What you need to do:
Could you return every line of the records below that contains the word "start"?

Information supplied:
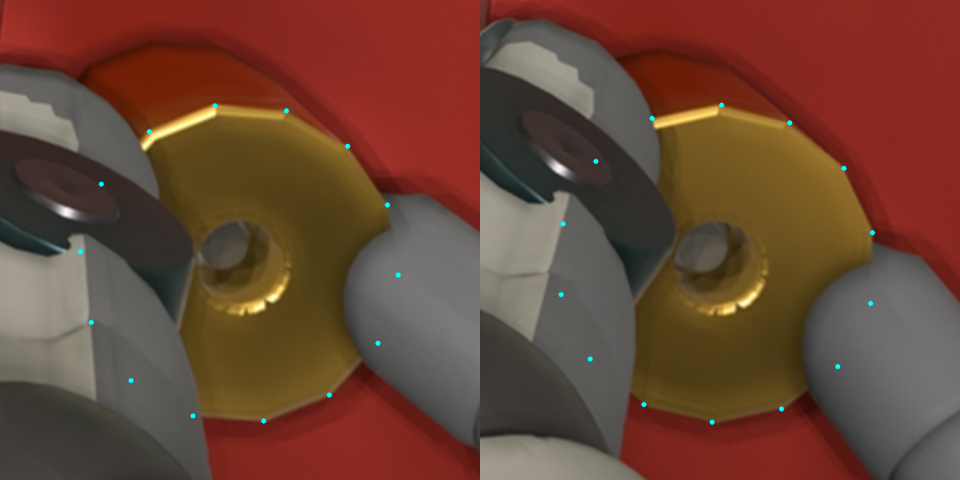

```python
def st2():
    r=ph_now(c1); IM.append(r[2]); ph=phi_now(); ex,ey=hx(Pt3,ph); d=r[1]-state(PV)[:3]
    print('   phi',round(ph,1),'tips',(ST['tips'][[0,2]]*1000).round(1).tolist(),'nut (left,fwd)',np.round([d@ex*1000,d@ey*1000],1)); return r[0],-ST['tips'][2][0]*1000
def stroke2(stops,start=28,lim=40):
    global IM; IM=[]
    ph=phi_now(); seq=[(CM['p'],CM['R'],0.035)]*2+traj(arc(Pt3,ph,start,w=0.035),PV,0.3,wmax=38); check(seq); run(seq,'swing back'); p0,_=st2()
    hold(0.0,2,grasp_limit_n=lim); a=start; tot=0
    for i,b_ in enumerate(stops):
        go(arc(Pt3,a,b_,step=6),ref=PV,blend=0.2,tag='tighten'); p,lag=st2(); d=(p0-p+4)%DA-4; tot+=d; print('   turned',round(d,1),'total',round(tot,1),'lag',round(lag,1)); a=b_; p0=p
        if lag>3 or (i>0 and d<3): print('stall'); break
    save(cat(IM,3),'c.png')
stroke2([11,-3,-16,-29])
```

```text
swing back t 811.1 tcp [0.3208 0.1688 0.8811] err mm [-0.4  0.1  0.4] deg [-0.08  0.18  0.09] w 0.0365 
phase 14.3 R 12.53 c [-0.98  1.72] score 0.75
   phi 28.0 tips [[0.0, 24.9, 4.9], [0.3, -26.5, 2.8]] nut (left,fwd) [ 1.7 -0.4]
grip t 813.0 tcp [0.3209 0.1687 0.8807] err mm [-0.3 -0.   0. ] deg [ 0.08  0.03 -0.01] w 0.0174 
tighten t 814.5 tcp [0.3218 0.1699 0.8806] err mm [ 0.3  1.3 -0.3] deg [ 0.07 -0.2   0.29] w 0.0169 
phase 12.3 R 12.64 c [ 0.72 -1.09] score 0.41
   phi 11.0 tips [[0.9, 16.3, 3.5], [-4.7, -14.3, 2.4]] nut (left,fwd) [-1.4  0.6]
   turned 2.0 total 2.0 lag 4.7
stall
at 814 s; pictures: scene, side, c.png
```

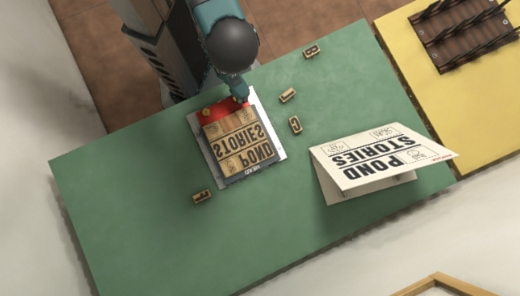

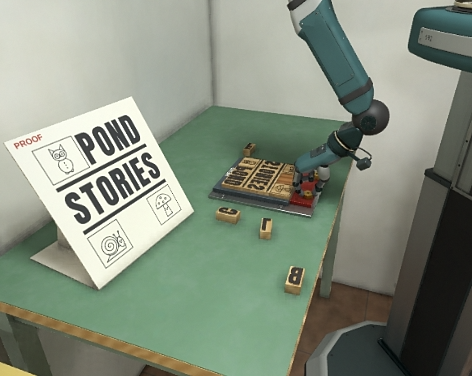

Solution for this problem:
def stroke2(stops,start=28,lim=40):
    ph=phi_now(); seq=[(CM['p'],CM['R'],0.035)]*2+traj(arc(Pt3,ph,start,w=0.035),PV,0.3,wmax=38); check(seq); run(seq,'swing back'); p0,_=st2()
    hold(0.0,2,grasp_limit_n=lim); a=start; tot=0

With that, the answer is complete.